Dai laboratori condotti all’interno delle università a progetti ancora più strutturati fino a seminari intensivi, redazioni intermittenti, convegni partecipativi e percorsi formativi nelle scuole, gli esempi sono numerosi e incredibilmente differenziati.
Le attività che questo stesso giornale ha da qualche attivato, organizzando workshop e laboratori nei contesti più diversi, si inseriscono dunque in un panorama molto più ampio che in molti (non tutti, purtroppo) territori vede impegnate realtà diverse alle prese con la stessa vocazione, quella di “spacciare” cultura teatrale nei più vari contesti.

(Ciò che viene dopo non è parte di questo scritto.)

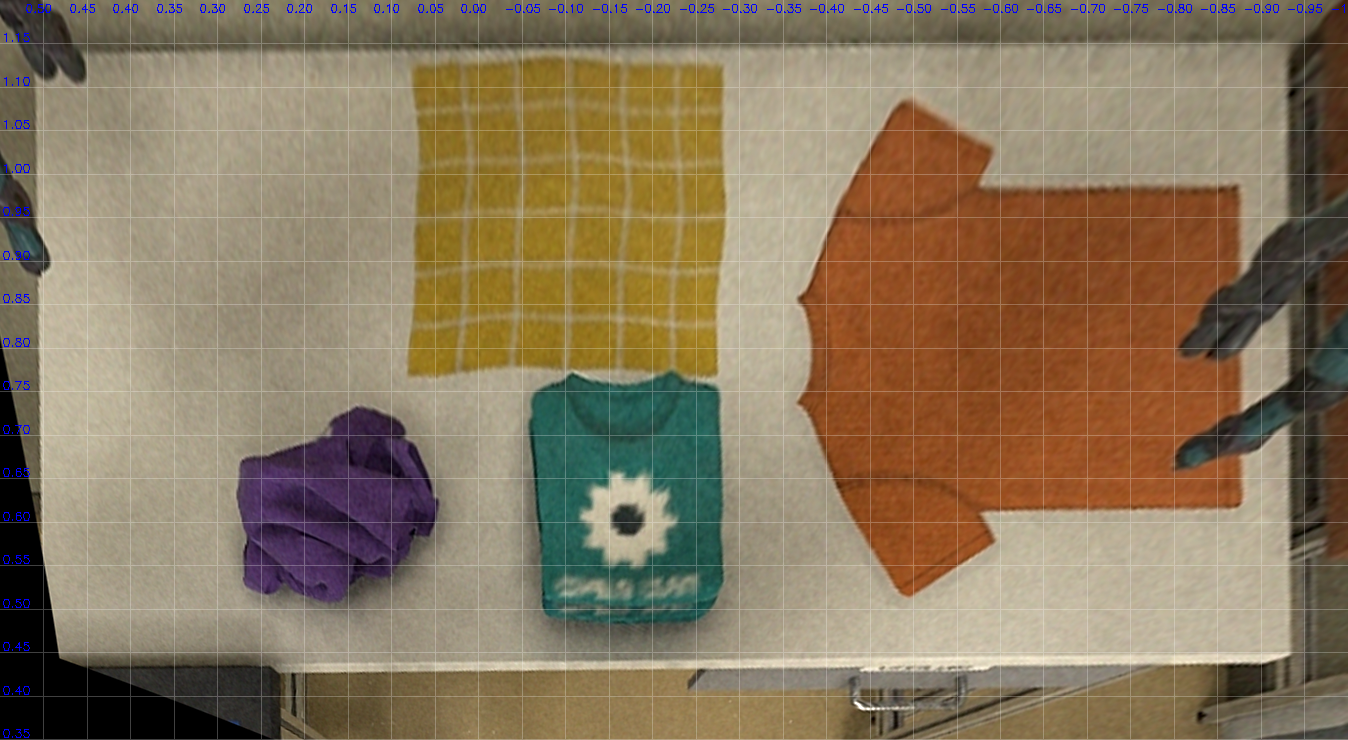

Esistono e resistono di certo quegli organismi che puntano a una vera e propria formazione professionale, come l’Accademia Nazionale d’Arte Drammatica Silvio d’Amico che propone un master in critica giornalistica, o percorsi intensivi volti a sviluppare determinate abilità in questo o quell’ambito di competenza specifica. Ma di grande importanza sono state, ad esempio, quelle esperienze generative come i laboratori di Massimo Marino al Metastasio di Prato e di Andrea Porcheddu allo IUAV e alla Biennale di Venezia (culla rispettivamente di Altre Velocità nel 2005 e Il tamburo di Kattrin nel 2009) e altri esperimenti nati dalla e rivolti direttamente alla pratica di osservazione del teatro, che confermano come, al di là della pretesa di formare professionalità, si possa e debba andare nella direzione di una formazione dello spettatore. Una formazione a doppio senso, in cui si abbatte ogni ovvia direzionalità. In cui davvero è spesso l’allievo a insegnare al maestro.

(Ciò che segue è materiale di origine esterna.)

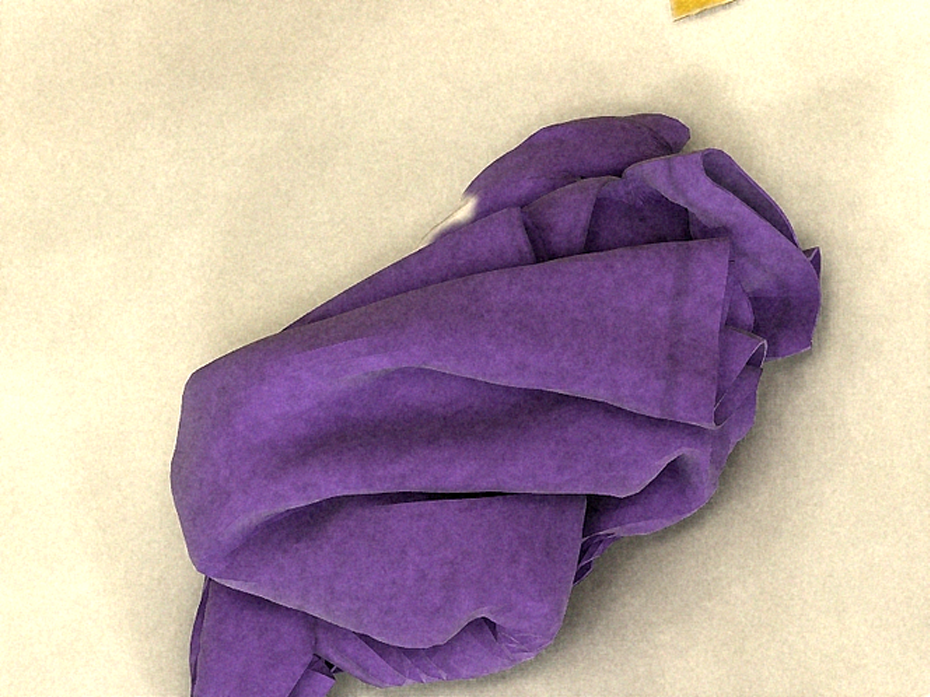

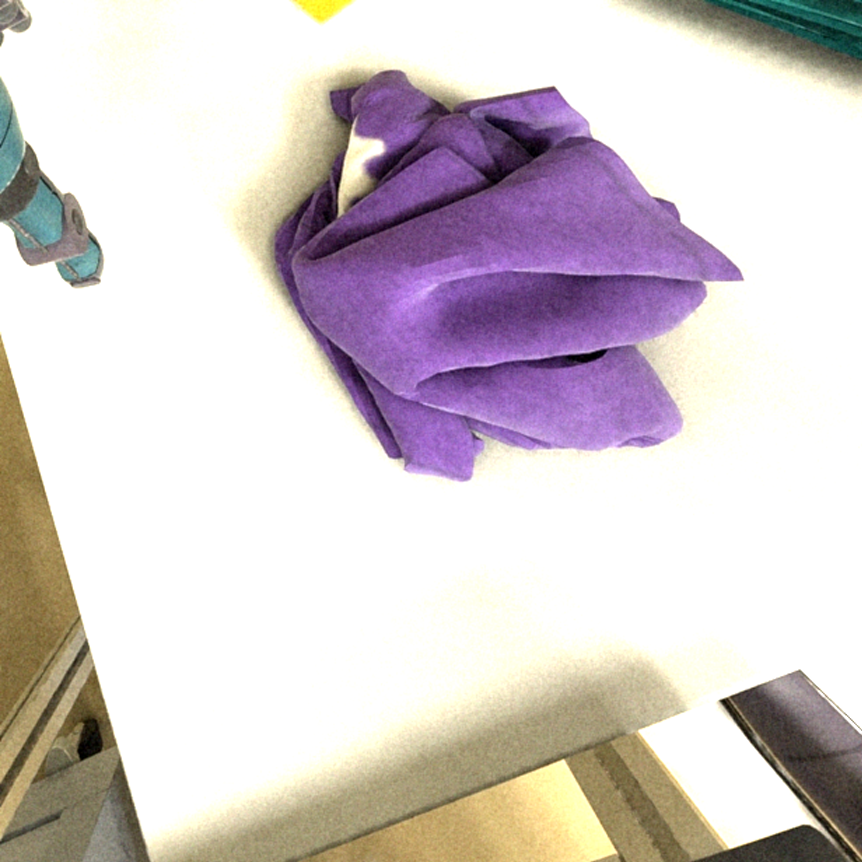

Singoli professionisti e intere redazioni si stanno nel tempo sempre di più aprendo alla condivisione dei propri strumenti, a volte in maniera totalmente indipendente, a volte grazie a qualche prospettiva più lungimirante. È il caso di Stratagemmi, che – grazie a un solido appoggio della Fondazione Cariplo e, di recente, al bando Funder35 – sta riuscendo a mettere a sistema un percorso formativo nelle scuole superiori. Ed è il caso, ancora, di Altre Velocità, che ha messo in fila una lunga serie di collaborazioni con le istituzioni culturali emiliano-romagnole, diventando un punto di riferimento non solo regionale ma nazionale, grazie anche al riconoscimento del Mibact alla prima infornata dei nuovi finanziamenti FUS, nel capitolo della promozione e formazione del pubblico.

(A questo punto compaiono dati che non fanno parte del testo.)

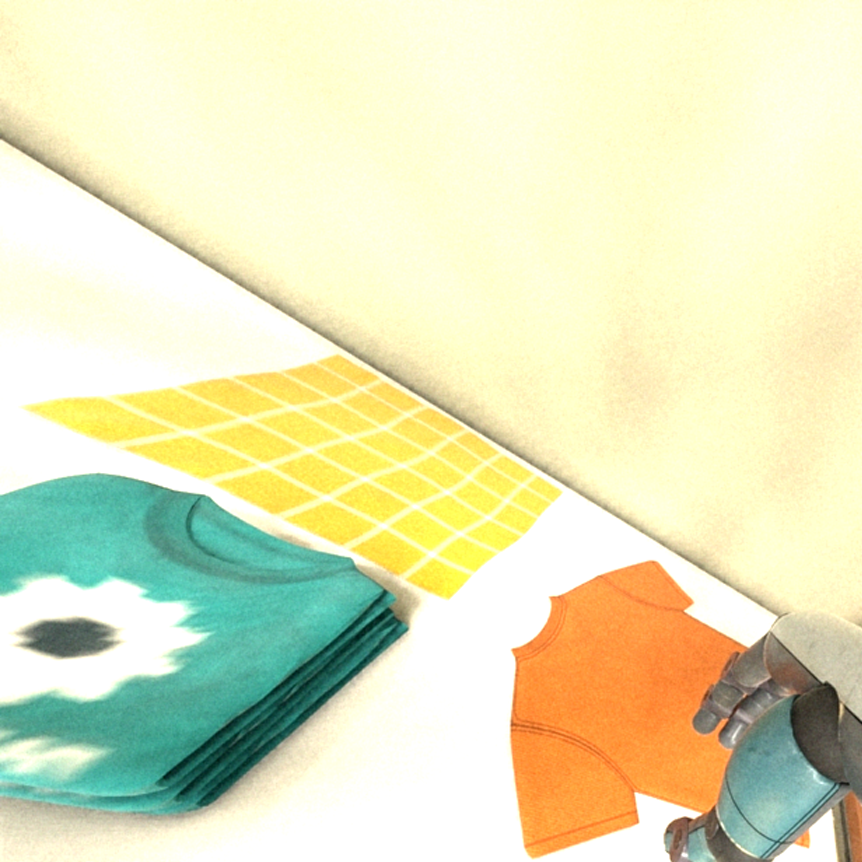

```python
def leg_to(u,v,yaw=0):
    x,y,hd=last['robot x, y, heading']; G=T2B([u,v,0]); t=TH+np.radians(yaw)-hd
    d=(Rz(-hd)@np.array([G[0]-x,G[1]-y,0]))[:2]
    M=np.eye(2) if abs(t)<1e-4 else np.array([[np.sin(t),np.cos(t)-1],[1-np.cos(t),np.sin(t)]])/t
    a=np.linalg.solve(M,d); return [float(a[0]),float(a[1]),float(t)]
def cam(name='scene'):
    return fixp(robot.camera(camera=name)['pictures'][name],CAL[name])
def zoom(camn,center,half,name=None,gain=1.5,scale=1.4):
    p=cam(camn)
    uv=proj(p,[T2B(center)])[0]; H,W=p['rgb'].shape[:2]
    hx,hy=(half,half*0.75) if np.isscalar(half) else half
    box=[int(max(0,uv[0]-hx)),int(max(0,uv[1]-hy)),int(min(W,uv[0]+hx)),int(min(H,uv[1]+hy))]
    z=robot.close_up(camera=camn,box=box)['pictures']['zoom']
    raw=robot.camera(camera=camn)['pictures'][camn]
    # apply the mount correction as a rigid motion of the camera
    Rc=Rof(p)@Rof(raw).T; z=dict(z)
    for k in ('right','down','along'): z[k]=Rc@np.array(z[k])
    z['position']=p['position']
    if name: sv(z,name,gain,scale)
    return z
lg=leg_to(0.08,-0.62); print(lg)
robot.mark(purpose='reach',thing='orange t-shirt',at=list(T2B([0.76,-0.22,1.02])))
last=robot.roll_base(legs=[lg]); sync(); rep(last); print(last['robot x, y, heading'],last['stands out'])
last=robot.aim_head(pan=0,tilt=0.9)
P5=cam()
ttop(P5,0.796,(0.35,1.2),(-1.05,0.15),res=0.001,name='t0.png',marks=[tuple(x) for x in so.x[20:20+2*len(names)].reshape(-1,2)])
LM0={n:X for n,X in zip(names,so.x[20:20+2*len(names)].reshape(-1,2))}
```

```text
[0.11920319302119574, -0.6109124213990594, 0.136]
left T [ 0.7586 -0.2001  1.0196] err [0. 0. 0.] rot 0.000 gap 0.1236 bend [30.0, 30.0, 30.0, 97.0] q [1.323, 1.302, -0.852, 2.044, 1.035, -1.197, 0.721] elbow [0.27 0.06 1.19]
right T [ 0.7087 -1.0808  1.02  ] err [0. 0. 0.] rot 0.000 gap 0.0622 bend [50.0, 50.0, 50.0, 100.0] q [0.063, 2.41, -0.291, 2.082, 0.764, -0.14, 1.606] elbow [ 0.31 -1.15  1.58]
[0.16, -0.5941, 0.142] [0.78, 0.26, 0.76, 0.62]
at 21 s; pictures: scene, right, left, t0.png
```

Ma questi sono solo alcuni esempi, ché siamo certi che a tutte le latitudini la sperimentazione formativa sta dando i suoi frutti, alla ricerca di strategie di apertura in grado di tracciare i percorsi di ragionamento intorno alle arti e alla cultura. Sarebbe utile a tutti pensare a una soluzione di concerto, che metta realmente in rete tutte queste esperienze, fornendo una mappa esaustiva di questo assiduo lavoro sullo spettatore.
Intanto ci fa piacere chiudere dando conto della terza tappa di Crescere nell’assurdo, appuntamento curato da Altre Velocità nell’ambito del progetto Crescere Spettatori, che in queste prossime ore (dal 14 al 18 novembre) animerà la città di Messina con incontri, tavole rotonde ed esplorazioni del territorio (qui il programma completo).
È incoraggiante per tutti noi credere in questa prolifica espansione, che tanto somiglia alla faticosa salita alla montagna. Il percorso è impervio ma fondamentale. Ed è ogni volta una sorpresa. Di fronte ai partecipanti – quale che sia il target anagrafico o il contesto, tra festival, università e teatri indipendenti – ci si trova spesso a sgranare gli occhi come farebbe l’eremita, scoprendo che anche la posizione più granitica può essere in un attimo messa in crisi. Tornando così alla base del pensiero critico. Ché, come le stesse arti ci insegnano, il senso – se c’è – sta nel processo più che nel risultato.